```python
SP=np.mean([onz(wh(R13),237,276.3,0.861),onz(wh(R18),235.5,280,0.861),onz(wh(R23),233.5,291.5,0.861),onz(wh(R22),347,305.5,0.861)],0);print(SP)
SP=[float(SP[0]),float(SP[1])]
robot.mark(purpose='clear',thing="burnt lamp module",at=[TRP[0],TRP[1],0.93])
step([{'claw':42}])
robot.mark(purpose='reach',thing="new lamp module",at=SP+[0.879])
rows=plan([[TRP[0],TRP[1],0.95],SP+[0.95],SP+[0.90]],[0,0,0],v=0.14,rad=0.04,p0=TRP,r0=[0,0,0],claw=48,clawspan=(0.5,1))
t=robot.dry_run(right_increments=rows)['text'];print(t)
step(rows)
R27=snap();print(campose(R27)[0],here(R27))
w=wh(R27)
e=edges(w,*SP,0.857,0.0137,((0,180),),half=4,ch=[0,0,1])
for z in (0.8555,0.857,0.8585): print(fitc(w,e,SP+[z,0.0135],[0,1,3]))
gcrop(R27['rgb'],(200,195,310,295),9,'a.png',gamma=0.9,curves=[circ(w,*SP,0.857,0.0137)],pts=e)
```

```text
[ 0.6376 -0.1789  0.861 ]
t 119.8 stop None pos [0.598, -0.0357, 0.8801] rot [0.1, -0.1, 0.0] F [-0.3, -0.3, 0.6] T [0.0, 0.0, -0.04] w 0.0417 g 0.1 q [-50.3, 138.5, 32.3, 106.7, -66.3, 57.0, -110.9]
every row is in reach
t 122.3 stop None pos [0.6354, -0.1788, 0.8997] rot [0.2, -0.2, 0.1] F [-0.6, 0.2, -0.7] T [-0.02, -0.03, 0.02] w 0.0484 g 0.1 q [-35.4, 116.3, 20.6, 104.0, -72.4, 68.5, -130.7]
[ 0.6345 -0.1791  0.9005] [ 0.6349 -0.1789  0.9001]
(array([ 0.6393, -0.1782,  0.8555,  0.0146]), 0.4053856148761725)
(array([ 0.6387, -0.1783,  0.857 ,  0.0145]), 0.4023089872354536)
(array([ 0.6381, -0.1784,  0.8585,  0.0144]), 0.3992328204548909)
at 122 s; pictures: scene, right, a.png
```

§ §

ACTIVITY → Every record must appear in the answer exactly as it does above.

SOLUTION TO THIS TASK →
```python
SP=np.mean([onz(wh(R13),237,276.3,0.861),onz(wh(R18),235.5,280,0.861),onz(wh(R23),233.5,291.5,0.861),onz(wh(R22),347,305.5,0.861)],0);print(SP)
SP=[float(SP[0]),float(SP[1])]
robot.mark(purpose='clear',thing="burnt lamp module",at=[TRP[0],TRP[1],0.93])
step([{'claw':42}])
robot.mark(purpose='reach',thing="new lamp module",at=SP+[0.879])
rows=plan([[TRP[0],TRP[1],0.95],SP+[0.95],SP+[0.90]],[0,0,0],v=0.14,rad=0.04,p0=TRP,r0=[0,0,0],claw=48,clawspan=(0.5,1))
t=robot.dry_run(right_increments=rows)['text'];print(t)
step(rows)
R27=snap();print(campose(R27)[0],here(R27))
w=wh(R27)
e=edges(w,*SP,0.857,0.0137,((0,180),),half=4,ch=[0,0,1])
for z in (0.8555,0.857,0.8585): print(fitc(w,e,SP+[z,0.0135],[0,1,3]))
gcrop(R27['rgb'],(200,195,310,295),9,'a.png',gamma=0.9,curves=[circ(w,*SP,0.857,0.0137)],pts=e)
```

```text
[ 0.6376 -0.1789  0.861 ]
t 119.8 stop None pos [0.598, -0.0357, 0.8801] rot [0.1, -0.1, 0.0] F [-0.3, -0.3, 0.6] T [0.0, 0.0, -0.04] w 0.0417 g 0.1 q [-50.3, 138.5, 32.3, 106.7, -66.3, 57.0, -110.9]
every row is in reach
t 122.3 stop None pos [0.6354, -0.1788, 0.8997] rot [0.2, -0.2, 0.1] F [-0.6, 0.2, -0.7] T [-0.02, -0.03, 0.02] w 0.0484 g 0.1 q [-35.4, 116.3, 20.6, 104.0, -72.4, 68.5, -130.7]
[ 0.6345 -0.1791  0.9005] [ 0.6349 -0.1789  0.9001]
(array([ 0.6393, -0.1782,  0.8555,  0.0146]), 0.4053856148761725)
(array([ 0.6387, -0.1783,  0.857 ,  0.0145]), 0.4023089872354536)
(array([ 0.6381, -0.1784,  0.8585,  0.0144]), 0.3992328204548909)
at 122 s; pictures: scene, right, a.png
```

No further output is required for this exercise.